In every IT environment, logs record individual events across multiple resources. Every login attempt, file access, network connection, and process is captured in logs. Logs answer questions about who performed what actions when events occurred, and which systems were involved.
Production environments often span hundreds of microservices and interconnected infrastructure components. These systems generate thousands of log events per minute. Managing data at this scale presents three main technical challenges: Volume, Velocity, and Variety.
Volume continues to grow as teams deploy new services, containers, IoT devices, and infrastructure components. Velocity matters because attacks can be completed in minutes, but traditional log systems take significantly longer to process events. Variety adds complexity since different systems output logs in various formats. Some use structured JSON, others dump plain text, and each format needs its own parsing approach before you can analyze anything.
These challenges require a different approach to log analytics. In this guide, we will cover best practices for implementing real-time log processing, with practical examples and insights from specialized platforms.

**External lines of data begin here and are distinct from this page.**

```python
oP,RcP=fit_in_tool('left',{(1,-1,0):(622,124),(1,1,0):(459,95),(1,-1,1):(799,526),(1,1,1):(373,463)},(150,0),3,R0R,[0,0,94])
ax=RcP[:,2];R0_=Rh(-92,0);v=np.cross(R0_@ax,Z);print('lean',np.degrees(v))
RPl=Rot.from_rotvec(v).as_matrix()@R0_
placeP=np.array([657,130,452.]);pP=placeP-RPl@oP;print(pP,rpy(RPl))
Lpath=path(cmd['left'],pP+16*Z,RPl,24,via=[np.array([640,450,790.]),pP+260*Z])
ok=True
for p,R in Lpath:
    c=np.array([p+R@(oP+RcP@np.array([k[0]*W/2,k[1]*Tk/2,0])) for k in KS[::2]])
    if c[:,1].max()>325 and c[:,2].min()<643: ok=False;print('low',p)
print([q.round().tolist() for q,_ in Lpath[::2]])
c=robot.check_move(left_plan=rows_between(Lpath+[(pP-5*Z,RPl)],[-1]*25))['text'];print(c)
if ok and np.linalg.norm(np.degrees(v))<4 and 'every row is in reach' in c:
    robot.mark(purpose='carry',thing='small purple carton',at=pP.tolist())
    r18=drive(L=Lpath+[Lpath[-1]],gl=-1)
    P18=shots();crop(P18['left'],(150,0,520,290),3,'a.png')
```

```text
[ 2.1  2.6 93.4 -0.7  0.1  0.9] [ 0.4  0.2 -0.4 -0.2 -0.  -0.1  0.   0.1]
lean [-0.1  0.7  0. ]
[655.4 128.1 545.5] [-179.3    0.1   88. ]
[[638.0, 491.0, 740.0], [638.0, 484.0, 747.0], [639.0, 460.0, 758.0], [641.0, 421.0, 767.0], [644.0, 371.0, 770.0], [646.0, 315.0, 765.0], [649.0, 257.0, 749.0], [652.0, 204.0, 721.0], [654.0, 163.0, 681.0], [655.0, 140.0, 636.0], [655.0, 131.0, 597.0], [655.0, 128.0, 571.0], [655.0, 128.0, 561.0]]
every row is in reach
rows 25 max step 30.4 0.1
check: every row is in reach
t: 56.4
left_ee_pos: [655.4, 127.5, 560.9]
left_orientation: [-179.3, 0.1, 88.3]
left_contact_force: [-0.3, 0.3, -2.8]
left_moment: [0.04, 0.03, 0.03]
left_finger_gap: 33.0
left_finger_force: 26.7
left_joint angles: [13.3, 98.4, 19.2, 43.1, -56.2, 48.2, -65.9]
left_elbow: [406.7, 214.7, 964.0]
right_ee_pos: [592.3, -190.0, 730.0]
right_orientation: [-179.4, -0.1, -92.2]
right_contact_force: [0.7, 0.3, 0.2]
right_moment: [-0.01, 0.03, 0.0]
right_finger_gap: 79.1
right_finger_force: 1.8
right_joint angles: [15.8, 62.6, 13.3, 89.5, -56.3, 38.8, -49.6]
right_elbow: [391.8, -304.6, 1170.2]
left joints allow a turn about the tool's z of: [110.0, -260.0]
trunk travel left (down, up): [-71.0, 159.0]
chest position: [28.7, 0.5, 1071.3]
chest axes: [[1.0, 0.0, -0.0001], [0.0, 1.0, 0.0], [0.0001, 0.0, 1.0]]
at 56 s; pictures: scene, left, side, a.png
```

Summary of best practices for log analysis
Best practice |
Description |
Perform in-transit data processing |
Filter, enrich, and route log data while it moves through your network instead of after storage. This approach cuts detection times from minutes to milliseconds while reducing storage costs through filtering and content-based routing. |
Implement intelligent data reduction and filtering |
Use smart sampling to keep only valuable log data, mask sensitive information for compliance, and filter out noise that wastes storage space. Focus on preserving security-relevant events while discarding routine operations. |
Optimize routing and storage |
Send different log types to appropriate destinations and storage tiers based on how often you need to access them. Use efficient formats like Parquet for long-term storage and set up automatic policies that move older logs to cheaper storage options. |
Emphasize infrastructure resiliency and scalability |
Run multiple log collectors with automatic failover, use circuit breakers to prevent system failures from spreading, and set up load balancing that scales with your data volume without manual intervention. |
Set up real-time alerting and detection pipelines |
Connect events from different systems to spot attack patterns, use dynamic thresholds that adapt to normal behavior, and route alerts to the right teams through multiple channels to ensure fast response times. |
Limitations of traditional log analytics
Most log analytics systems work by storing all data initially and then analyzing it later. Your log collectors send raw data to central storage, where it sits in queues waiting for batch processing engines to analyze it. This approach creates delays because each log entry has to be written to disk before any analysis can occur. The constant disk writes create bottlenecks that slow down data ingestion and drive up infrastructure costs.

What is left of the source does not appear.